What if web.xml contains a <mime-type> which includes a charset parameter? I think respecting that parameter would be good if possible.

> b) and c) are trickier. In both cases we need to read the input as
> characters (conversion form bytes via fileEncoding). Then for b) we need to
> write it out again using whatever output encoding has been set on the
> response. c) we can just write the characters and let the write handle it.

I'm assuming that binary file types are basically out-of-scope here, right?

> I think that covers all the cases although some edge cases may emerge as I
> dig into this.
> 
> As far as I can see this can all be done without any additional
> configuration options. I'm not so sure it can be done without changing some
> method signatures. While those methods are protected and internal to Tomcat,
> the default servlet is something that tend to get 'tweaked' by users so
> we'll need to tread carefully if we back-port any of this.

+1
Comment 3 Mark Thomas 2017-06-30 21:40:08 UTC
If the response character encoding is set (via any of the available means to do so) then the patch will respect that.
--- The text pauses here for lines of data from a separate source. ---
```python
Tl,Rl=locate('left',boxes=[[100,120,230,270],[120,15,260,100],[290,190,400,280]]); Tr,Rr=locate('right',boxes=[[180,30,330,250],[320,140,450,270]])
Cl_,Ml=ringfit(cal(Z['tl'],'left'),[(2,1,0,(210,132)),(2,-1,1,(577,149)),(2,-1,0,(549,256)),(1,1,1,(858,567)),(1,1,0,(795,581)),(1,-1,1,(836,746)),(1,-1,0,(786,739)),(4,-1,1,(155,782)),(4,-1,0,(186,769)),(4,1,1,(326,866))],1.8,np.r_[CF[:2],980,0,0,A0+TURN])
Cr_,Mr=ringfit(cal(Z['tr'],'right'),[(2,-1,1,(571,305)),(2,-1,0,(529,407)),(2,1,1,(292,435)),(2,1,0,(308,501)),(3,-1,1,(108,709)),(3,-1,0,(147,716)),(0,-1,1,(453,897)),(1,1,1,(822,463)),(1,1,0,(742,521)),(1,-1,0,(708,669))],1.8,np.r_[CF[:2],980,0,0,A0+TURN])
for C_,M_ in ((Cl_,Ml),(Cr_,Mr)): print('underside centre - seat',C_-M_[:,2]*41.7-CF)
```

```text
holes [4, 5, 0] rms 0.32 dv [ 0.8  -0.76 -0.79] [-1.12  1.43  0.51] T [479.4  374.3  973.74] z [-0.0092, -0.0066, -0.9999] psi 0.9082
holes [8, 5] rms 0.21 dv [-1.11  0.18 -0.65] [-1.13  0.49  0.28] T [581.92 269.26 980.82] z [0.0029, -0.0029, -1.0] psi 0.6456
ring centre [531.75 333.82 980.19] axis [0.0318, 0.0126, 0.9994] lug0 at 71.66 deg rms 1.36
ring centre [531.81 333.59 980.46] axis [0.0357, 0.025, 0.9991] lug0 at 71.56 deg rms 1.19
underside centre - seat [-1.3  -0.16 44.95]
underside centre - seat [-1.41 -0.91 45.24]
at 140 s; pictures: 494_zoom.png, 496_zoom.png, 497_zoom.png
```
Correct, binary files are out of scope. I'll double check the patch doesn't impact them.

Fixed in:
- trunk for 9.0.0.M23 onwards
- 8.5.x for 8.5.17 onwards
- 8.0.x for 8.0.46 onwards
- 7.0.x for 7.0.80 onwards
Comment 4 Mark Thomas 2017-06-30 21:48:49 UTC
Whoops. Binary files are caught in this. That needs fixing. Thanks for the hint.
Comment 5 Mark Thomas 2017-06-30 22:03:03 UTC
And fixed. Same versions as above.
Comment 6 Mark Thomas 2017-07-31 10:22:57 UTC
Re-opening. The first attempt at fixing this triggered a series of regressions. The fix has therefore been reverted in 7.0.x, 8.0.x and 8.5.x.

This needs more careful consideration. The end result may be that it is only fixed for 9.0.x
Comment 7 Mark Thomas 2017-07-31 19:49:02 UTC
With a significant increase in the number of unit tests and a number of additional regressions fixed, this is now fixed again for 9.0.x.

Given the history of regressions, I do not propose back-porting this to earlier versions as this time.
Comment 8 Remy Maucherat 2018-12-02 11:11:49 UTC
*** Bug 62971 has been marked as a duplicate of this bug. ***
Comment 9 Mark Thomas 2019-06-24 12:40:03 UTC
It has been almost 2 years without further regressions so I have back-ported this to 8.5.x for 8.5.43 onwards.